Can anyone guess how many boxes are here?  How about how much I paid for each?  One thing I always preach to friends and family is there is one sure fire way to make $100 extra a month.  And that is to save $100 from the money you already have.  Like Hope, who will find an extra $30 a week from cutting out soda in her life.  And Ashley, who found a way to cut her car insurance and save money.  For me, I like to coupon.

Personally I spend between $300-$500 a month and I get at the very least $1200 worth of products each month.  Most of the time it is like $1500-$1800.  This picture alone retail value is at least $560.  That is going off that they are $4 a box.  So this new business venture you ask?

Arbitrage!

Now I won’t go into detail about this for I will be have an introduction post to this on my blog when it launches (which is one month away!  eek, gad),

Someone asked me why I wasn’t planning to increase my pay if one of my ventures panned out, this is the reason why.  I want to be able to able to put in all the money I make off this venture back into the business to be able to increase my inventory quickly and steadily.  Now this isn’t to say that I won’t take the money once I get to a point, but I haven’t made it a goal to do just yet.

Now I might get criticized about this, and I am prepared for it.  I do plan to add to my emergency fund, hit debt head on, but I won’t let this hurdle stop my entrepreneur spirit.  I won’t go into more debt from it, for I swore I wouldn’t use any cards to fund this project.

I was thinking about doing a weekly update on my own personal shopping trips and what I got and for how much.  If anyone is interested in seeing this let me know in the comments!


39 Comments

  • Reply gloria-victoria |

    Buying groceries in big quantities is only as good as you ability to eat them before they go bad or bugs get into it.
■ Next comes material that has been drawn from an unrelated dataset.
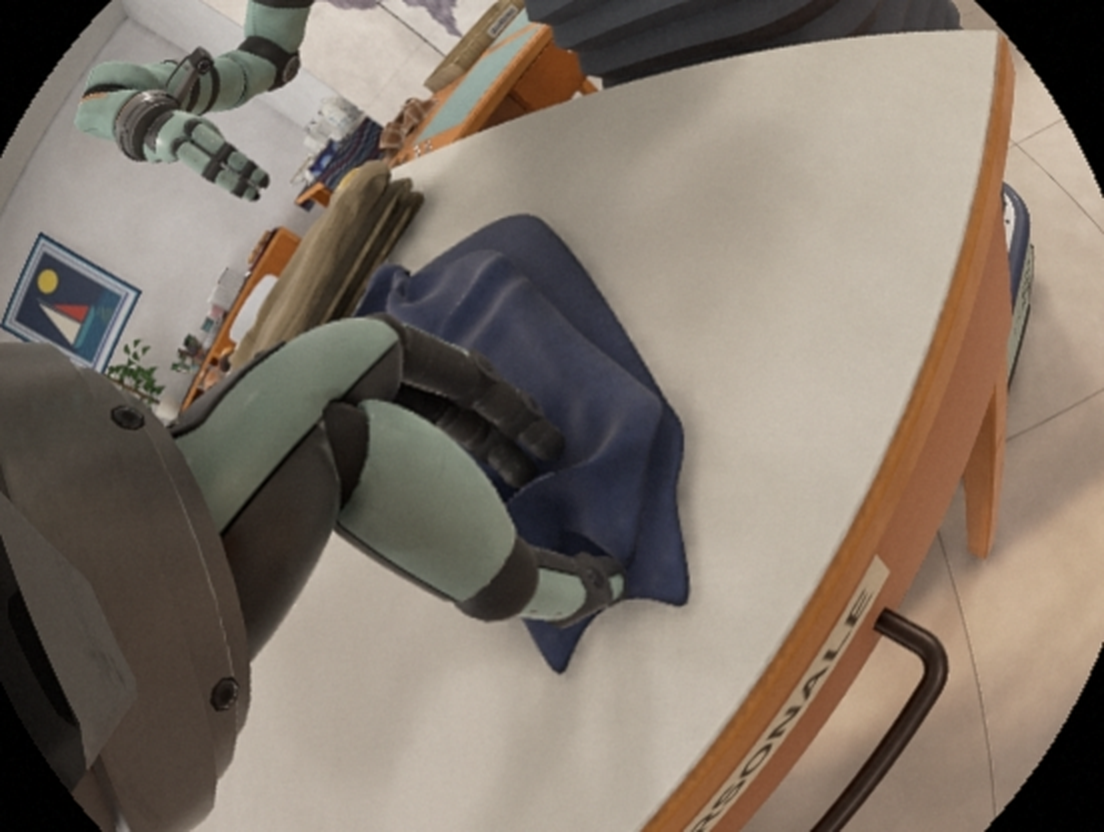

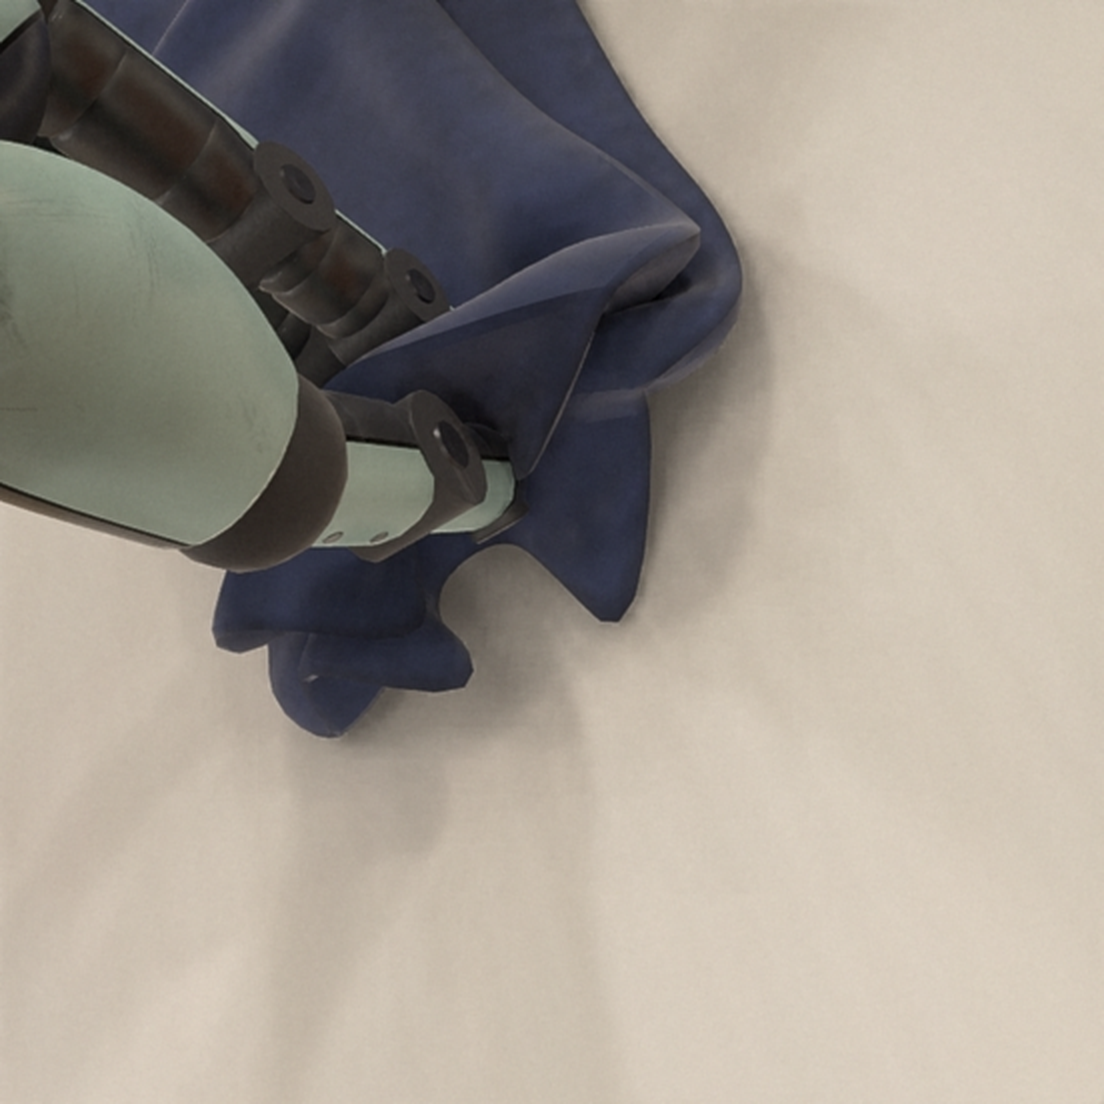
I tried this but found I could not eat, drink or otherwise use such ‘great deals’ before my family got tired if eating that thing.

    It did not matter to them that I got 57 pounds of hot dogs free. They did not want to have hot dogs in any incarnation 2-3 times a week to eat them up. This happened time and time again. As soon as I found a ‘cracking deal’ they would suddenly decide that they really did not like !!!!!! so much. Now I buy all thing in moderation and only enough to last the 12 week cycle that the grocery industry has.

    • Reply Jim |

      It all depends on the product Gloria. Personally I bought myself 20 additional boxes for myself, One box lasts me 3 days, and I eat cereal about 5 days a week. You are right about getting only what you can use. I have a price book and an inventory spreadsheet of what exactly is in my stockpile. There are many things that I keep more of, I have a year supply of both laundry detergent and toilet paper.

  • Reply Joe |

    I would make sure that you’re conservative about the true value of the goods you’re purchasing. For instance, is that cereal in the picture really worth $4 a box? (I don’t know). It seems like it might be difficult to find people who will pay $4 a box when the grocery store is selling them for half-price pretty regularly (at least where I live).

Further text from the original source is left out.